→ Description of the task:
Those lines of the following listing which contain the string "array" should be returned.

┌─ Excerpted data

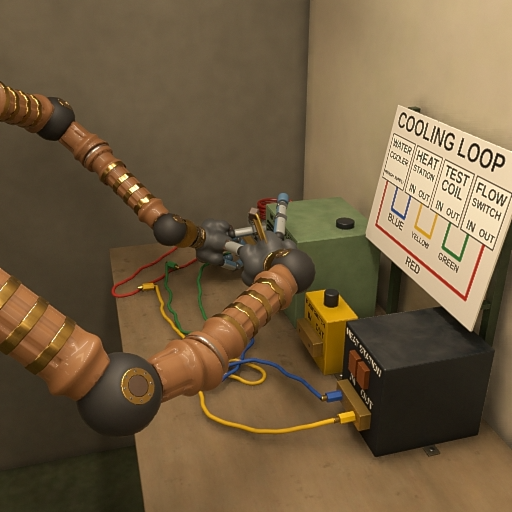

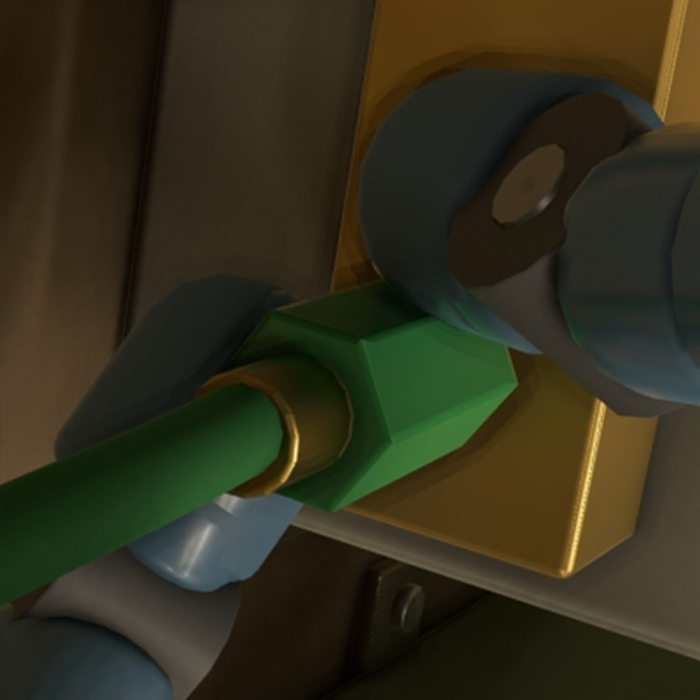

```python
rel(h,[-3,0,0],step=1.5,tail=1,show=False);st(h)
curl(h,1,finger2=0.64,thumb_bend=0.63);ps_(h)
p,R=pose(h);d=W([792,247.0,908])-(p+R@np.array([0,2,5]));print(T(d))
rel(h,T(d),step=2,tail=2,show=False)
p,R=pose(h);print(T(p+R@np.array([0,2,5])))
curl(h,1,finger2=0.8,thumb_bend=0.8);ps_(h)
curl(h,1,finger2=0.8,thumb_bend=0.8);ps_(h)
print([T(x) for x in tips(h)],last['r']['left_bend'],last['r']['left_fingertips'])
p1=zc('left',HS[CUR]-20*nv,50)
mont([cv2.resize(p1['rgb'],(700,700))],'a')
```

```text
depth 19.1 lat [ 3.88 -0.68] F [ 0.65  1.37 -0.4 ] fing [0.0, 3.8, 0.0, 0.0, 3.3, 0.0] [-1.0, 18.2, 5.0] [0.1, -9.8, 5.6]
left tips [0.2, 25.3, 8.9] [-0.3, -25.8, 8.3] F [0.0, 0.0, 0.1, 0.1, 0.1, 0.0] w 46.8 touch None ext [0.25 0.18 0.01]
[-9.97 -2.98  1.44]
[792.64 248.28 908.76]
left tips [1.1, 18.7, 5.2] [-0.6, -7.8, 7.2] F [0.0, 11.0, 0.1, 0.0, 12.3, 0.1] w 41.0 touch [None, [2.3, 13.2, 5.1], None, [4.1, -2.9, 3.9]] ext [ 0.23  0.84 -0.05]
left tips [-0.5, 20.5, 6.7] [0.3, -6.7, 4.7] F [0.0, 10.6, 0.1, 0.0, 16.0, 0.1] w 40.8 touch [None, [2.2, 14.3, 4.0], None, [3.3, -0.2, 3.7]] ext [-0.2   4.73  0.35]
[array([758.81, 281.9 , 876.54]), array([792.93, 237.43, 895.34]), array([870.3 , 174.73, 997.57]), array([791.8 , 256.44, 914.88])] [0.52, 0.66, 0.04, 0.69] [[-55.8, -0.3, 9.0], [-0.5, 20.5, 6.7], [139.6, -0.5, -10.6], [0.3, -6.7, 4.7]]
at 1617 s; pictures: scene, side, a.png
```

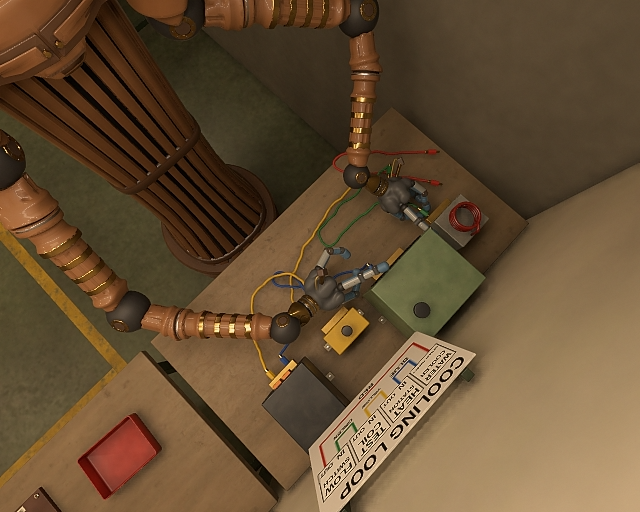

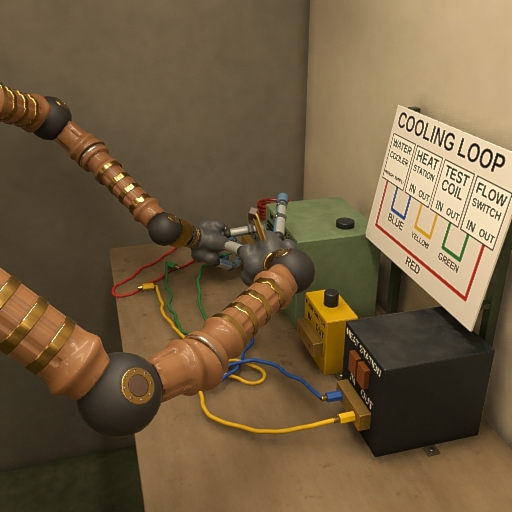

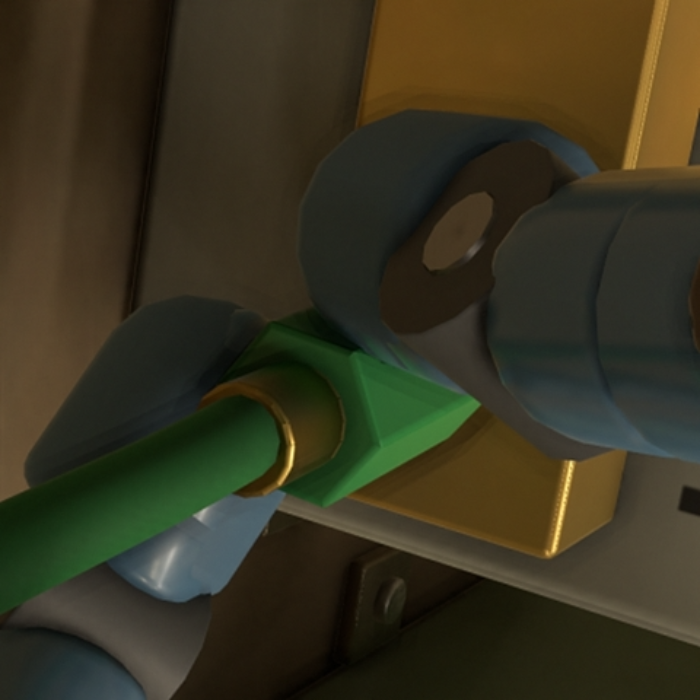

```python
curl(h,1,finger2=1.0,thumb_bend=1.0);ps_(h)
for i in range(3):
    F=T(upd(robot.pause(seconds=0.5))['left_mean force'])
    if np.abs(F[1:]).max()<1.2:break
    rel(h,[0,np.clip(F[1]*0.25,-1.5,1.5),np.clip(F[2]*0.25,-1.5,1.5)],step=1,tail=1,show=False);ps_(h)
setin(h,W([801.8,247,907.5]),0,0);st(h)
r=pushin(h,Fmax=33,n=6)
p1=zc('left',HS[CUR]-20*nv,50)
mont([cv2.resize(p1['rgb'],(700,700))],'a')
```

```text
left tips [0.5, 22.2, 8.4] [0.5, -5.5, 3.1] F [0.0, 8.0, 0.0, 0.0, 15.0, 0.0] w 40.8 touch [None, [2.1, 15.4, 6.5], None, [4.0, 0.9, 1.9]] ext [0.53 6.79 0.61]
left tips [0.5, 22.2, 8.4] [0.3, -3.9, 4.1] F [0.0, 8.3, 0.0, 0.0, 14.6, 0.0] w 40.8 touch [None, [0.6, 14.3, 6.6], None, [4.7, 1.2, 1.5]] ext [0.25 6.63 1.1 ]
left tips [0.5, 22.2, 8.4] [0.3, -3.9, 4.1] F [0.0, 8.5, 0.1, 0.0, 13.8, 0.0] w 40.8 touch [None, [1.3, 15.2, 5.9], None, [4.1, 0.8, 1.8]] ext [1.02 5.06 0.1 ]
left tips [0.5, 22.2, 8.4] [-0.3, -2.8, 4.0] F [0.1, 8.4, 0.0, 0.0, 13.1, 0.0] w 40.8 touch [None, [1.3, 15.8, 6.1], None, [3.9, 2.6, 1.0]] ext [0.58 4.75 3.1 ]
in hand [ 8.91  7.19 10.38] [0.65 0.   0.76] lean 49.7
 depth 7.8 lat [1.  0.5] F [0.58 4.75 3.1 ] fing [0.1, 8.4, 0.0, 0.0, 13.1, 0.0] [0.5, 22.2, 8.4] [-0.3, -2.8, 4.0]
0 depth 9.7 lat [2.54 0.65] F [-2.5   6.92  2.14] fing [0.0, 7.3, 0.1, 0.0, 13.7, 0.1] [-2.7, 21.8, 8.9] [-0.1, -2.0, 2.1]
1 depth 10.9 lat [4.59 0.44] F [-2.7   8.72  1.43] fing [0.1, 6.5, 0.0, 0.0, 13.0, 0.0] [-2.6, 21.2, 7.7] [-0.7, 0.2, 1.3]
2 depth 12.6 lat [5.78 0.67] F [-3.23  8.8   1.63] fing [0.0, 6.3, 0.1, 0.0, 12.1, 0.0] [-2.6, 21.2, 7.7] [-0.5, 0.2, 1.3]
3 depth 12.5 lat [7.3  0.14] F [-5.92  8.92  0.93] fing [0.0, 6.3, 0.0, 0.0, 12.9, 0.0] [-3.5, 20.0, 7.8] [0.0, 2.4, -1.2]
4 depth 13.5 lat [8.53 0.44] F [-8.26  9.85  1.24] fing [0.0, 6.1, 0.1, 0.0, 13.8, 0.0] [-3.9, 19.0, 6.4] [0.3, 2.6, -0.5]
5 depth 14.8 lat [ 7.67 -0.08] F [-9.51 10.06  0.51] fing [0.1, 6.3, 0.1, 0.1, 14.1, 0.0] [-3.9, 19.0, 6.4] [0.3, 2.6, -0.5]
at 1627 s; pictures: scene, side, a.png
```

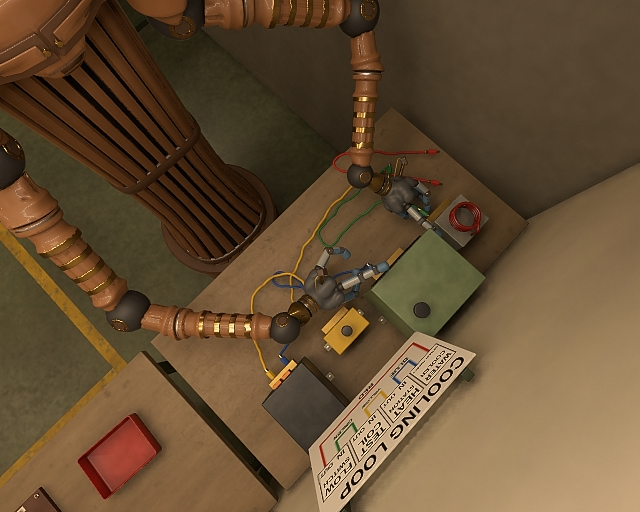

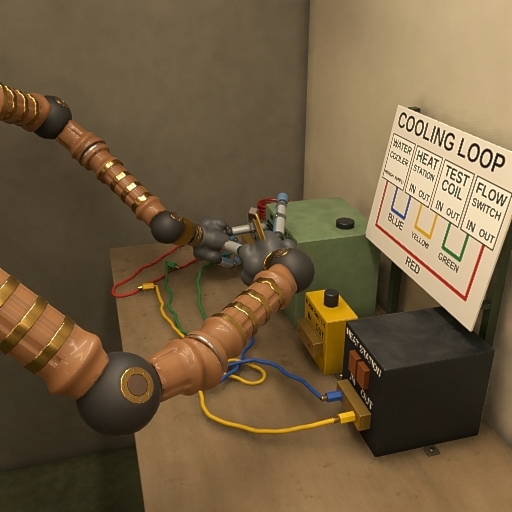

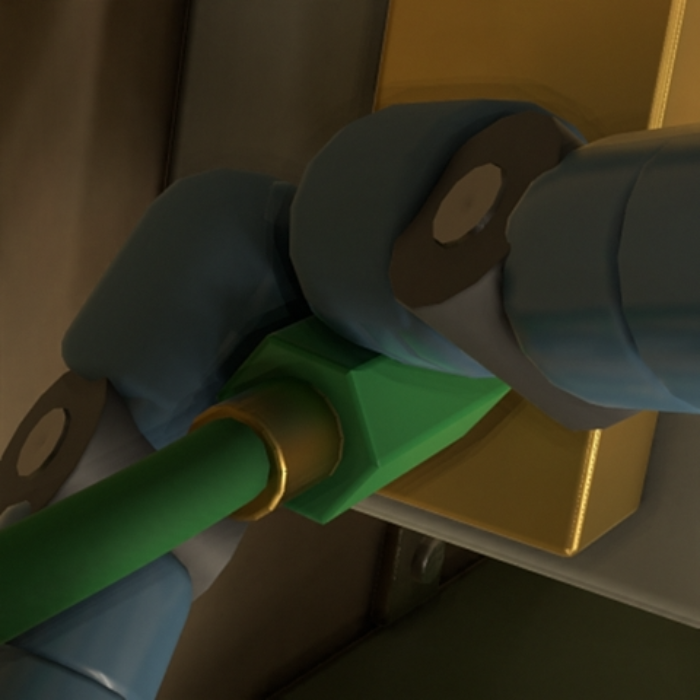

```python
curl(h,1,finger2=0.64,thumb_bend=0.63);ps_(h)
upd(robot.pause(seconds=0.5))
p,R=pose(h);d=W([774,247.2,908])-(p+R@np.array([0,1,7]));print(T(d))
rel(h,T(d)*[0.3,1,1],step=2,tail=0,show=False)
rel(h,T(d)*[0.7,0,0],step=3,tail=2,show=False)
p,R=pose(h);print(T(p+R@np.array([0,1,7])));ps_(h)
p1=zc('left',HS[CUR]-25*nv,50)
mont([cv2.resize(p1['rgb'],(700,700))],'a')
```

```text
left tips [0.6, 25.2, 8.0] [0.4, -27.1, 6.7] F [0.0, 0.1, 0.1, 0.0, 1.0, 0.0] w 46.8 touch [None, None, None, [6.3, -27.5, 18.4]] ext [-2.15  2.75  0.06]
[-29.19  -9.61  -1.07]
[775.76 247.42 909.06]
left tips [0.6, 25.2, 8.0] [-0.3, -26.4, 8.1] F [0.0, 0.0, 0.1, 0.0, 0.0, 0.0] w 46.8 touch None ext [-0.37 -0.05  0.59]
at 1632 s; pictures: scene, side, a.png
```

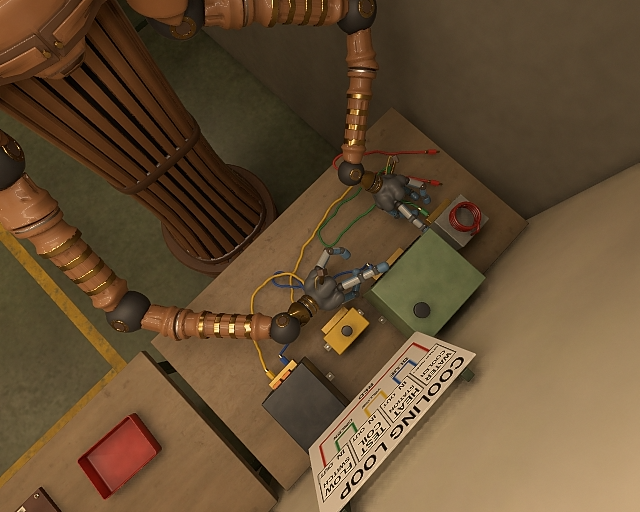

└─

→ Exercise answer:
p,R=pose(h);d=W([792,247.0,908])-(p+R@np.array([0,2,5]));print(T(d))
p,R=pose(h);print(T(p+R@np.array([0,2,5])))
[array([758.81, 281.9 , 876.54]), array([792.93, 237.43, 895.34]), array([870.3 , 174.73, 997.57]), array([791.8 , 256.44, 914.88])] [0.52, 0.66, 0.04, 0.69] [[-55.8, -0.3, 9.0], [-0.5, 20.5, 6.7], [139.6, -0.5, -10.6], [0.3, -6.7, 4.7]]
p,R=pose(h);d=W([774,247.2,908])-(p+R@np.array([0,1,7]));print(T(d))
p,R=pose(h);print(T(p+R@np.array([0,1,7])));ps_(h)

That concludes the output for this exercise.